Shouldn’t I just wait until this laptop fully breaks until I purchase a new one? But if it breaks before I transfer all my data, that could be disastrous. What if it happens in the middle of a paper? Two papers?! Moreover, I wouldn’t have the money all together to immediately buy a replacement.

Now, some of these thoughts can just be attributed to what it’s like living with an anxiety disorder. I’m sure many of you can attest.

But some of this anxiety is also due to the fact that when you are from a limited income background, the stakes are simply higher. The safety net is shallower. On one hand, worrying about my new computer somehow not working, and the manufacturer refusing warranty for some reason, is a logical extreme. On the other hand, if that happens, then I’m really screwed.

To be constantly thinking about what could or couldn’t happen and how that will or won’t affect your fiscal stability is exhausting. It’s not just counting dollars on laptops, it’s counting cents at the grocery. It’s being constantly aware that, at any moment, you’re one bad money decision away from not being able to fully provide for yourself.

The other day, my friends suggested that we go to Tamber’s. They took my silence as acceptance, and we started walking over.
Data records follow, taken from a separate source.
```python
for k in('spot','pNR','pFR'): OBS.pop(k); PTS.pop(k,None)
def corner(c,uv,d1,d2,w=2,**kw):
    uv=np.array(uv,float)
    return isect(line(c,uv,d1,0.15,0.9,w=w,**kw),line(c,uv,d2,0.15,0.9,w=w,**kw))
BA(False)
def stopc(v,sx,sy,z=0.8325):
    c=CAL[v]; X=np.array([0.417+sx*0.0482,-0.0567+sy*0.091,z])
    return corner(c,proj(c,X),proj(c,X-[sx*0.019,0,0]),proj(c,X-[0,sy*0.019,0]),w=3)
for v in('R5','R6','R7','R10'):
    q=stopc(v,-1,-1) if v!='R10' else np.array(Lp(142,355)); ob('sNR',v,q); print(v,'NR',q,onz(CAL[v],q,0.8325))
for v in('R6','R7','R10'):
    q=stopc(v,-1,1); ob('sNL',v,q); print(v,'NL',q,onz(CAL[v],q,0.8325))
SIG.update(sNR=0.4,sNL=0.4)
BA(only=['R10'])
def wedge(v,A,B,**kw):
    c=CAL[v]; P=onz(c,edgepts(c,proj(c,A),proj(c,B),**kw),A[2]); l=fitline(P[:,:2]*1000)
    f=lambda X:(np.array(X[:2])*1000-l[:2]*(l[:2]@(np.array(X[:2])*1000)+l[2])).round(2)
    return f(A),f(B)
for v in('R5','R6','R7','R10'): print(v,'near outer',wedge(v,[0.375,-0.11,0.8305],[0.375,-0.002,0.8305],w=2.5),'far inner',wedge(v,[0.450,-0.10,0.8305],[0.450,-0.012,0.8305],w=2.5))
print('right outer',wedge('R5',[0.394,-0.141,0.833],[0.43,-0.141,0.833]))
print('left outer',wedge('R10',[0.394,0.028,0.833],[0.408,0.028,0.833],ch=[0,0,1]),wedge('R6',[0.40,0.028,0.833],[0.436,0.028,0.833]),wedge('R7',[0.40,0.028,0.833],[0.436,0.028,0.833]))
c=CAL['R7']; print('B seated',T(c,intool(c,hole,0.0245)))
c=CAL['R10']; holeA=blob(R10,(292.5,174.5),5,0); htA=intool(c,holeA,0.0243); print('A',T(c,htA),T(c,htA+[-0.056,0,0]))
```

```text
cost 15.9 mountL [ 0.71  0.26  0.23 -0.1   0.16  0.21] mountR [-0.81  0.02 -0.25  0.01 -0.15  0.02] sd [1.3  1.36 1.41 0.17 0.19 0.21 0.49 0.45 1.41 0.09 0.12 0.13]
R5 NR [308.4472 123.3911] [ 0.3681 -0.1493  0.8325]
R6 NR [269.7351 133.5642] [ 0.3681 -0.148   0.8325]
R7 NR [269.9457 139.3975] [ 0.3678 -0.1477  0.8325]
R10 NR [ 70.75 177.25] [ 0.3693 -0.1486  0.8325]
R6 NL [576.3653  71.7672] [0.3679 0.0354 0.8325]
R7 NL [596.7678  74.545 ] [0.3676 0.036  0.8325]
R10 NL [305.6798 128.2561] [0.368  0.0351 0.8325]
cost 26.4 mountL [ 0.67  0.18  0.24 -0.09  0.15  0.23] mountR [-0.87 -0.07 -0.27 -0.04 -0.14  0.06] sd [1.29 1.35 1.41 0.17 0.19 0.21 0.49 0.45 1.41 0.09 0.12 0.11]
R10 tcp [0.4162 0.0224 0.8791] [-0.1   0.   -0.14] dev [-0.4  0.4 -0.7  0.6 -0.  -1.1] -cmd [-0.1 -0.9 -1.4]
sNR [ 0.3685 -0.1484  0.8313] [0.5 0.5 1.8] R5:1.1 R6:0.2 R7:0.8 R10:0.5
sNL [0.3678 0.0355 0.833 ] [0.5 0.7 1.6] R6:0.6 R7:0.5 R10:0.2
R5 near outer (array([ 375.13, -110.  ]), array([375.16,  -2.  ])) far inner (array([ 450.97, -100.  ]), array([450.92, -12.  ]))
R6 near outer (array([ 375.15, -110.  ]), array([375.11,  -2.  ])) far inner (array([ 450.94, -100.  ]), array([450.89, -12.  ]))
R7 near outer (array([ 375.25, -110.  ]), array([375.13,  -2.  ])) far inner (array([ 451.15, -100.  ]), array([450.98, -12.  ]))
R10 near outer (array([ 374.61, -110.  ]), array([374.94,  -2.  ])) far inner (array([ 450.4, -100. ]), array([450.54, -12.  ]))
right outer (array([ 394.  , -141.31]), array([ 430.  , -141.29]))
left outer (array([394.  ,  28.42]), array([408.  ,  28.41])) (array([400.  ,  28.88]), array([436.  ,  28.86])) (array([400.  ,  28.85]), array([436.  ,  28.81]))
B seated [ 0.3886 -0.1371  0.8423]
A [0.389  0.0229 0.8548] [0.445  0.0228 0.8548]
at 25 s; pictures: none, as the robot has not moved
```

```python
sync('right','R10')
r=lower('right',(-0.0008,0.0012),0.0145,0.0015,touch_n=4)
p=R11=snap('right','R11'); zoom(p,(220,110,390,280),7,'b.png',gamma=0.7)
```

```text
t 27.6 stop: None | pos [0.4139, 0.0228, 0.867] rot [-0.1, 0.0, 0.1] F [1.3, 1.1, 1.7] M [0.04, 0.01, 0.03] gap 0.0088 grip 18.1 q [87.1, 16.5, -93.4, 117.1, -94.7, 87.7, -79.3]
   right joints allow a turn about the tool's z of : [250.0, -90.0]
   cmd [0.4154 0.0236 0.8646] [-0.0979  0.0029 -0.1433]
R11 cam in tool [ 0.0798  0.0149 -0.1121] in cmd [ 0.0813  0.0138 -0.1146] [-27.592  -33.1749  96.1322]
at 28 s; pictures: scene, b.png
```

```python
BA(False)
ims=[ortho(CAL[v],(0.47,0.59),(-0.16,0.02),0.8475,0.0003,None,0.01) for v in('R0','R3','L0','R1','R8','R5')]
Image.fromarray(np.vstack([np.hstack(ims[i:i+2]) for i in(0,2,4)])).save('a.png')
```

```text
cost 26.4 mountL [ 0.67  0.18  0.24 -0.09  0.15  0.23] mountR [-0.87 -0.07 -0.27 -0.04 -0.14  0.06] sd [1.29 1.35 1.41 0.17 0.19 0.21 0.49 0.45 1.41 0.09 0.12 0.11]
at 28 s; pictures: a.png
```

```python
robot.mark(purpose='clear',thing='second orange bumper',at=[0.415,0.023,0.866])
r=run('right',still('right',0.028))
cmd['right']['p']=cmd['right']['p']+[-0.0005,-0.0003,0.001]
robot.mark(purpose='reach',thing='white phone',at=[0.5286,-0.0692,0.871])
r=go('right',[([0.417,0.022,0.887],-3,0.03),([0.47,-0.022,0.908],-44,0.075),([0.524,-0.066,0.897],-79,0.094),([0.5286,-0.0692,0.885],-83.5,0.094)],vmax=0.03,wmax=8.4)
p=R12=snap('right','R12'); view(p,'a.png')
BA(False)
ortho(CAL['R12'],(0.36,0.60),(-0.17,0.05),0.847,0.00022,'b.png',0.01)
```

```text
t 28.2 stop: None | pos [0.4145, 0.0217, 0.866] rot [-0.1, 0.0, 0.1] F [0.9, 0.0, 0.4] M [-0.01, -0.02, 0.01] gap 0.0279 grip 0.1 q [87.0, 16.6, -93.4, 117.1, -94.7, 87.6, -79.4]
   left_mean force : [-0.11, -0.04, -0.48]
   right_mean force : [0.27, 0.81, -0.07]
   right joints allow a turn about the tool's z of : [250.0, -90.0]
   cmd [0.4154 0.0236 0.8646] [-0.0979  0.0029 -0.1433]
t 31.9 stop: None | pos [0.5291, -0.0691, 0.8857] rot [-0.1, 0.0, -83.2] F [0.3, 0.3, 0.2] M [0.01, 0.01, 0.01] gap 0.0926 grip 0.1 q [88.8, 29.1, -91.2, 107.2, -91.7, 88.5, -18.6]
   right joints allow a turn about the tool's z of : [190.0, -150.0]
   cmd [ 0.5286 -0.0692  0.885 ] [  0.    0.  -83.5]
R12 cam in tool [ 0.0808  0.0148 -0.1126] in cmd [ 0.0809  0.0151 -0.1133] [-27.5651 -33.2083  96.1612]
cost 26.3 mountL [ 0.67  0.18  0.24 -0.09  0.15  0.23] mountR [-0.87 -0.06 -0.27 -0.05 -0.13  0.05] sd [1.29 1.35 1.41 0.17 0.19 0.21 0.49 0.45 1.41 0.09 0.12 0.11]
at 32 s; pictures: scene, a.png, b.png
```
As they continued to chat, I was thinking to myself, “Am I really going to drop $14 on a meal when I can have one at home for a tenth of the price?”

I decided to go, and I had a great time. I had just gotten paid and had plenty of money. As of now, I can confidently say that those $14 did not affect my fiscal stability. I know that the vast majority of the time, these thoughts are illogical. But they are hard to silence when the stakes are high. And they almost always are.